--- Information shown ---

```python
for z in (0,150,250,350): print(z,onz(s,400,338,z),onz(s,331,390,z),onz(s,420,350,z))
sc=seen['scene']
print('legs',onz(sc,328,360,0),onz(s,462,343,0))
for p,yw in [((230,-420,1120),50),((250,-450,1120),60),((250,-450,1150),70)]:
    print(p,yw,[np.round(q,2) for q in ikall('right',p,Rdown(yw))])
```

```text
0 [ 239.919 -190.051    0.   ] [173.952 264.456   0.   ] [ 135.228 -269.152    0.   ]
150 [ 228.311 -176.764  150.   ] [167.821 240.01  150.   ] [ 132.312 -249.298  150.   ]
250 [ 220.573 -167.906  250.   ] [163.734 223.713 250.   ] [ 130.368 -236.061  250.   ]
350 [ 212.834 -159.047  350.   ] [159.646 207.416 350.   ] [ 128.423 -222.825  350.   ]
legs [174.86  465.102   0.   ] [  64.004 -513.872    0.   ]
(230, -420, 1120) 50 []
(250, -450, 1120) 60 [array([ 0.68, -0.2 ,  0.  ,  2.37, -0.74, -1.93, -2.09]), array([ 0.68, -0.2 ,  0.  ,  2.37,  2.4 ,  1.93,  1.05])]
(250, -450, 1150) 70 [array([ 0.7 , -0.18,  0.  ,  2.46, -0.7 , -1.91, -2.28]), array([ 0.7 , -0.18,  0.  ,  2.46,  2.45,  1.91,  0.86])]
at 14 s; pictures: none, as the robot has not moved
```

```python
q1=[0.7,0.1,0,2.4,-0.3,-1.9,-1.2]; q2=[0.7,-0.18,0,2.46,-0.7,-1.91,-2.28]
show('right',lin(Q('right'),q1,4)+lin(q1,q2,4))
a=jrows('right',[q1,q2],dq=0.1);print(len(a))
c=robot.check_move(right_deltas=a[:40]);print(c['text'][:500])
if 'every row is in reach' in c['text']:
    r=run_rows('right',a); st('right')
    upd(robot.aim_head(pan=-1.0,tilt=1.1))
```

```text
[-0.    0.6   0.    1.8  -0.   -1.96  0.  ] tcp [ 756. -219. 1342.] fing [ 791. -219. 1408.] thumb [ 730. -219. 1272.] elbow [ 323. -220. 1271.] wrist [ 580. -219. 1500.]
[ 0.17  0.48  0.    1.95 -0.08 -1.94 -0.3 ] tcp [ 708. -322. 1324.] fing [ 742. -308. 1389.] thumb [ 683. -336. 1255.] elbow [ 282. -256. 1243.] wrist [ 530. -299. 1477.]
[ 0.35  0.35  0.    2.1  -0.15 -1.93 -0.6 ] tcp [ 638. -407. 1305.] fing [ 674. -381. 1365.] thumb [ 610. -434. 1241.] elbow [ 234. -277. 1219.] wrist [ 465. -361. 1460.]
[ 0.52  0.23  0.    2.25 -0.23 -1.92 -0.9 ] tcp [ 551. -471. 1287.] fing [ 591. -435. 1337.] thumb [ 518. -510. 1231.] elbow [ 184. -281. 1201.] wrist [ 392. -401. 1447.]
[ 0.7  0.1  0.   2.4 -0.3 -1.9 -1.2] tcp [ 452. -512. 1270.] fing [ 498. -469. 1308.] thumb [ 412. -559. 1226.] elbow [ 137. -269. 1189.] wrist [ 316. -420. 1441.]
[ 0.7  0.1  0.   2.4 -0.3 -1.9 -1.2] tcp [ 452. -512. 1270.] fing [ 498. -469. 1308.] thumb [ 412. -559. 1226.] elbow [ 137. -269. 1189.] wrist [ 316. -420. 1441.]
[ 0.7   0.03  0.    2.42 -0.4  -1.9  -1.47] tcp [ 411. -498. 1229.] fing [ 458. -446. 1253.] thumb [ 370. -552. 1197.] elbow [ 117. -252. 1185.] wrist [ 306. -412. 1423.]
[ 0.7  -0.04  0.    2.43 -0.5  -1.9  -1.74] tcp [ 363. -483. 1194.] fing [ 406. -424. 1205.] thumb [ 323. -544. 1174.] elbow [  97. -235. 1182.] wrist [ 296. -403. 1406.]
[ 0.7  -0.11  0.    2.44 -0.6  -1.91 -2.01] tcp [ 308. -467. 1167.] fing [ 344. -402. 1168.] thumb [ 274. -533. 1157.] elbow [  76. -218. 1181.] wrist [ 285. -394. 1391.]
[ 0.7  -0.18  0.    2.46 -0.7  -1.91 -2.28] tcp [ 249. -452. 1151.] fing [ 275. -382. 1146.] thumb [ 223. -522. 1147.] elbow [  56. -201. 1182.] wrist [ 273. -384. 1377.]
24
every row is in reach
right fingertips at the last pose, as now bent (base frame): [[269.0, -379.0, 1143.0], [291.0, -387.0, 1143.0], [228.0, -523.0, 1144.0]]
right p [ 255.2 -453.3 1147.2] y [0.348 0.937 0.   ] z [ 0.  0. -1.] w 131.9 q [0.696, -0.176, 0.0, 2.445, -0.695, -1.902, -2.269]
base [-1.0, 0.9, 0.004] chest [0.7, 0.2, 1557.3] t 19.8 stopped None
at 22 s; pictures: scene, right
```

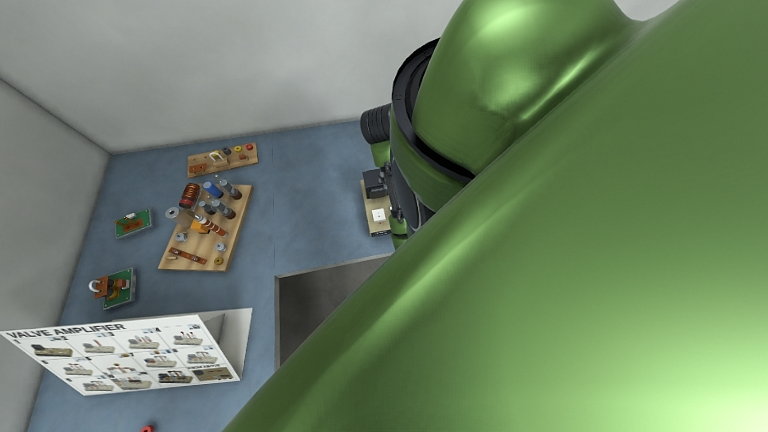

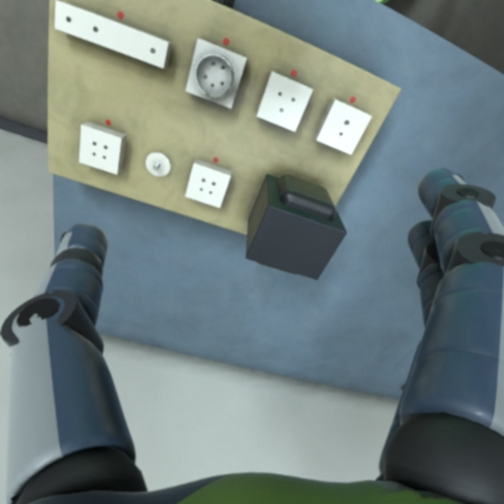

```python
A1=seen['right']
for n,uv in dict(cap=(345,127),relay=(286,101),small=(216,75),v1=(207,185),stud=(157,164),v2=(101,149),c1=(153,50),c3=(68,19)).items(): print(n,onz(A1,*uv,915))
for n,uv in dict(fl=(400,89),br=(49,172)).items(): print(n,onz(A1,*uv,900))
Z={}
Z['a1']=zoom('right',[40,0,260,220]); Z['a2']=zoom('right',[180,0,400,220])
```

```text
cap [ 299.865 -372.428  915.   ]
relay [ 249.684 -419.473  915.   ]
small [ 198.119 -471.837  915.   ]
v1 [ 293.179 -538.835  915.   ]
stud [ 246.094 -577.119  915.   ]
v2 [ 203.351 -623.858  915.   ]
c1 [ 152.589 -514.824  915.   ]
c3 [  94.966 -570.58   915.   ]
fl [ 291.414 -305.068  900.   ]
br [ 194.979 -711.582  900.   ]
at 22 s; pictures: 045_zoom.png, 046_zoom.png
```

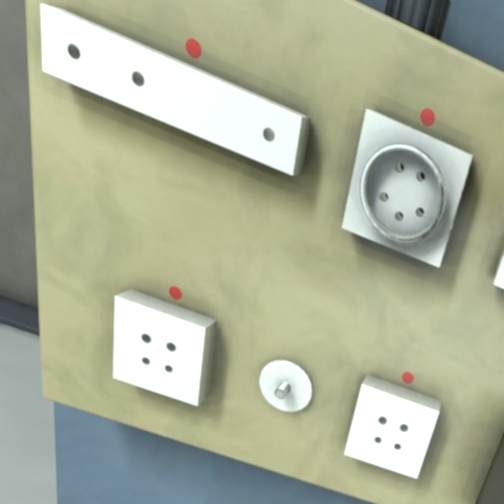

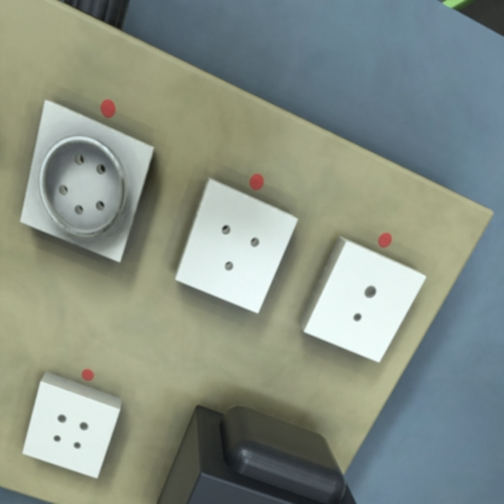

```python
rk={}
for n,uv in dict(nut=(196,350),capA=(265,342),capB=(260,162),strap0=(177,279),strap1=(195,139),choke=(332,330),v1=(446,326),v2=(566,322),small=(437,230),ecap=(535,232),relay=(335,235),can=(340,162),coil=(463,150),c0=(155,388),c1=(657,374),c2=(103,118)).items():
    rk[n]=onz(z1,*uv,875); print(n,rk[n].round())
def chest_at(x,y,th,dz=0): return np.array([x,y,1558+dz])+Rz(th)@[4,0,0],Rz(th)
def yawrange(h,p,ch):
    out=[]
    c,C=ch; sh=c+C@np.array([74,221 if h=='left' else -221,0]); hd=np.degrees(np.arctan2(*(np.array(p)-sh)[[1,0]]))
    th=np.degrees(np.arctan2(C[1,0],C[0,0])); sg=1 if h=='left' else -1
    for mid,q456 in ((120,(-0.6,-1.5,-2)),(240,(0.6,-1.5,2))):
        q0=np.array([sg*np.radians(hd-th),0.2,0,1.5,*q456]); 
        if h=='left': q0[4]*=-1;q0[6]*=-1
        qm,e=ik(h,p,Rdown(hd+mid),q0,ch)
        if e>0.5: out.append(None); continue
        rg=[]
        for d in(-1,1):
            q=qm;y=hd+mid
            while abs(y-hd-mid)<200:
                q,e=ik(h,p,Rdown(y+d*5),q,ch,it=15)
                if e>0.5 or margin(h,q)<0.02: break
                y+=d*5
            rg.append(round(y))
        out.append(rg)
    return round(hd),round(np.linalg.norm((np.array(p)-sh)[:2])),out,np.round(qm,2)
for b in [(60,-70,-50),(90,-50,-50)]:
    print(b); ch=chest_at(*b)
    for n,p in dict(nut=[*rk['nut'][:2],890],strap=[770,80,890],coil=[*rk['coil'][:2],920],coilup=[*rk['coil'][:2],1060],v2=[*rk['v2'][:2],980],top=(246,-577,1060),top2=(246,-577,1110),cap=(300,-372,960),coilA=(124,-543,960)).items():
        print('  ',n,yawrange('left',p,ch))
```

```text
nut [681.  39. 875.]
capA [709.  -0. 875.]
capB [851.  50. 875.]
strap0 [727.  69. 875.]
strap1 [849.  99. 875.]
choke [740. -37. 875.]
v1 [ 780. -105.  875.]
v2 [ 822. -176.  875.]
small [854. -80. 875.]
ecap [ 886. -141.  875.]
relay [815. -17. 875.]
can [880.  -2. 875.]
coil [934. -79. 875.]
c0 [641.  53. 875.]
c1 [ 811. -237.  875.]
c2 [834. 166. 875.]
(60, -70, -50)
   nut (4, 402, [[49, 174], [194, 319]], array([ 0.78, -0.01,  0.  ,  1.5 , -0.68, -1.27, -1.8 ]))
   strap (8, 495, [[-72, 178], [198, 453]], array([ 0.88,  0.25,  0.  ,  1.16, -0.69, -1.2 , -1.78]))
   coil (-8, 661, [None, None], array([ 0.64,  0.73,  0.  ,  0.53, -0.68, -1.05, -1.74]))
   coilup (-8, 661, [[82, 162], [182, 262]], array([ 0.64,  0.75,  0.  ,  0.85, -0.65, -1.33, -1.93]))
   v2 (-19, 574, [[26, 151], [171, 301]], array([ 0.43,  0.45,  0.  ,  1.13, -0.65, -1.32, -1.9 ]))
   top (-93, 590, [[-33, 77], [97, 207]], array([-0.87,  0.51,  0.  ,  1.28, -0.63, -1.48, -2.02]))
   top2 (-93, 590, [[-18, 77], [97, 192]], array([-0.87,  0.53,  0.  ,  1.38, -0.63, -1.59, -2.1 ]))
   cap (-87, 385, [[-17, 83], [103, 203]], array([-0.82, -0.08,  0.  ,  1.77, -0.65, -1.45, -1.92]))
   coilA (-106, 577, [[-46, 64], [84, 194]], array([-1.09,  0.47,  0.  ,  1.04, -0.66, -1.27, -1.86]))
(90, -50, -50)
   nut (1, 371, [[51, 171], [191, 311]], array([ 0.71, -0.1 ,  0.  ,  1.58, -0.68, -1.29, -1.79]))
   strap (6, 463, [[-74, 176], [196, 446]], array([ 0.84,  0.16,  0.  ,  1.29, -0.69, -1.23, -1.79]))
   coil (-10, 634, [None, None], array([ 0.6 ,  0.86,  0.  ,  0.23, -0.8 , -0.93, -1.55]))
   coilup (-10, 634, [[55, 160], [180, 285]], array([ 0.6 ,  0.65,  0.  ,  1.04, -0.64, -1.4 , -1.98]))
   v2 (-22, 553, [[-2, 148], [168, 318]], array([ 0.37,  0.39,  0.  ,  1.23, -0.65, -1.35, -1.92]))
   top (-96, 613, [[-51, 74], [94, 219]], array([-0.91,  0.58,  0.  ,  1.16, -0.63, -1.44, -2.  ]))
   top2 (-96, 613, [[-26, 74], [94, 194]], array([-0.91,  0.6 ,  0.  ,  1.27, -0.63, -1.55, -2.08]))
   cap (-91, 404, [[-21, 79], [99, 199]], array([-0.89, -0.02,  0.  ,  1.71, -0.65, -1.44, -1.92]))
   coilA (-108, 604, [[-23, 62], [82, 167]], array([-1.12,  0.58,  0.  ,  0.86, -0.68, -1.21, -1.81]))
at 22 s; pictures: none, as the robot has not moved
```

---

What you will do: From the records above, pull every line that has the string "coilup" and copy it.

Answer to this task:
    for n,p in dict(nut=[*rk['nut'][:2],890],strap=[770,80,890],coil=[*rk['coil'][:2],920],coilup=[*rk['coil'][:2],1060],v2=[*rk['v2'][:2],980],top=(246,-577,1060),top2=(246,-577,1110),cap=(300,-372,960),coilA=(124,-543,960)).items():
   coilup (-8, 661, [[82, 162], [182, 262]], array([ 0.64,  0.75,  0.  ,  0.85, -0.65, -1.33, -1.93]))
   coilup (-10, 634, [[55, 160], [180, 285]], array([ 0.6 ,  0.65,  0.  ,  1.04, -0.64, -1.4 , -1.98]))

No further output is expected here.